Post-Acute & Care at Home
Strategic Planning
Care Redesign
Home Health: From Option to Imperative
Health systems face a pivotal strategic choice. Inpatient capacity is constrained, reimbursement pressure is intensifying, and leaders must manage rising acuity and shifting care patterns without eroding margin or fragmenting care delivery. Home health is no longer peripheral. It is fast becoming a central lever for operational stability and competitive positioning.
Of post-acute volumes in 2025, 47% were attributed to home health, and home health volumes are projected to grow 25% over the next decade. This is not simply demographic growth; it signals structural change. Higher-acuity patients are moving home, and skilled nurse visits are rising. Broader home visit models—spanning clinical and supportive services—are expanding even faster. The home is emerging as a coordinated site of care, not just a discharge destination.
The question is not whether to participate, but how quickly and how deliberately to act. Consumer expectations, payer pressure and advancing technology are accelerating the shift.
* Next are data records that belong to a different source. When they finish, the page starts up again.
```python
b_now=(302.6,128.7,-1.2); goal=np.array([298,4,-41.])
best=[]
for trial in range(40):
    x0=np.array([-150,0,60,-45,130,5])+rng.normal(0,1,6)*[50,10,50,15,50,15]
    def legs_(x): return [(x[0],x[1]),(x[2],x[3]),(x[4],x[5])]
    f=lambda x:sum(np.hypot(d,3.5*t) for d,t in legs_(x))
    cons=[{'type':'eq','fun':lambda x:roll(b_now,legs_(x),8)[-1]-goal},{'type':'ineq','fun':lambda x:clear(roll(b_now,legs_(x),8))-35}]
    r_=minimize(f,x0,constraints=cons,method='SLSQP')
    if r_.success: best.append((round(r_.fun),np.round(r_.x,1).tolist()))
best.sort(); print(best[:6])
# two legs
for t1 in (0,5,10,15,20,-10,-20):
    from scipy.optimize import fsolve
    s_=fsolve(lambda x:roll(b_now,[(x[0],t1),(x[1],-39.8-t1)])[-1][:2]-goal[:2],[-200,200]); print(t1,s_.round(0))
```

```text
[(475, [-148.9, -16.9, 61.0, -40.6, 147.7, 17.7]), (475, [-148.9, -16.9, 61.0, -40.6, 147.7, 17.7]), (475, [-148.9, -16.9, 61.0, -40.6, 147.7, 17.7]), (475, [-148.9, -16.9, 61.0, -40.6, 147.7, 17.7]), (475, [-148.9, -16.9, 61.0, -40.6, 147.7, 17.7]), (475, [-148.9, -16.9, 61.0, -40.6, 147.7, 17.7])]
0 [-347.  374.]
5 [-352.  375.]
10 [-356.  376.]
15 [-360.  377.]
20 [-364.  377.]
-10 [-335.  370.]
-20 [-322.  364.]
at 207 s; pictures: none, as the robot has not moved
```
Health systems generally fall into two categories based on the maturity of their home-based care capabilities. Emerging systems are those that have not yet built the infrastructure, workforce, partnerships or digital platforms required to support coordinated care in the home. Established systems, by contrast, have mature, integrated home health capabilities supported by virtual care and cross-continuum coordination. They view home health not as a stand-alone service line, but as a strategic asset that improves efficiency and strengthens competitive positioning.
One example of an established system with a stable home health foundation in place is Advocate Health. They have built an integrated, coordinated platform of care-in-the-home solutions to support their system goals—to provide seamless care for patients that enable them to stay in their homes and communities.
This platform goes beyond traditional home health to include inpatient-level care in the home. Its Hospital at Home program illustrates how virtual infrastructure can transform a pandemic-era response into a scalable care model. Originally launched by Atrium Health in 2020 to manage lower-acuity COVID-19 patients at home, the program has evolved into one of the largest hospital at home platforms in the country, supported by the scale of the Advocate Health merger and strategic partnerships. These include internal Mobile Medicine, which is paramount to the Hospital at Home program’s success.
Also central to Advocate’s expansion is the deliberate integration of remote patient monitoring and virtual visits into clinical workflows, enabling real-time oversight, targeted interventions and more efficient deployment of care teams. Advocate leadership has positioned virtual care not as an adjunct, but as the operational backbone of hospital-level care in the home—designed to improve responsiveness, support higher-acuity patients and capture cost efficiencies across the continuum.
Home health expansion is not a short-term trend. It is a directional shift in the architecture of care delivery. Systems that treat home health as a strategic platform—rather than a discrete service—will be positioned to convert forecasted growth into sustained advantage. For executive teams, the imperative is disciplined action: align strategy, infrastructure and investment now to ensure the organization shapes the migration of care to the home rather than reacting to it.
Note: Analysis excludes 0–17 age group. Home health forecast includes the combination of two procedures: home nurse visits and home visits other. Sources: Filbin P. Advocate Health’s strategies for hospital-at-home expansion. Home Health Care News. March 6, 2024; Impact of Change®, 2025; Proprietary Sg2 All-Payer Claims Data Set, 2023; The following 2023 CMS Limited Data Sets (LDS): Carrier, Denominator, Home Health Agency, Hospice, Outpatient, Skilled Nursing Facility; Claritas Pop-Facts®, 2025; Sg2 Analysis, 2025, 2026.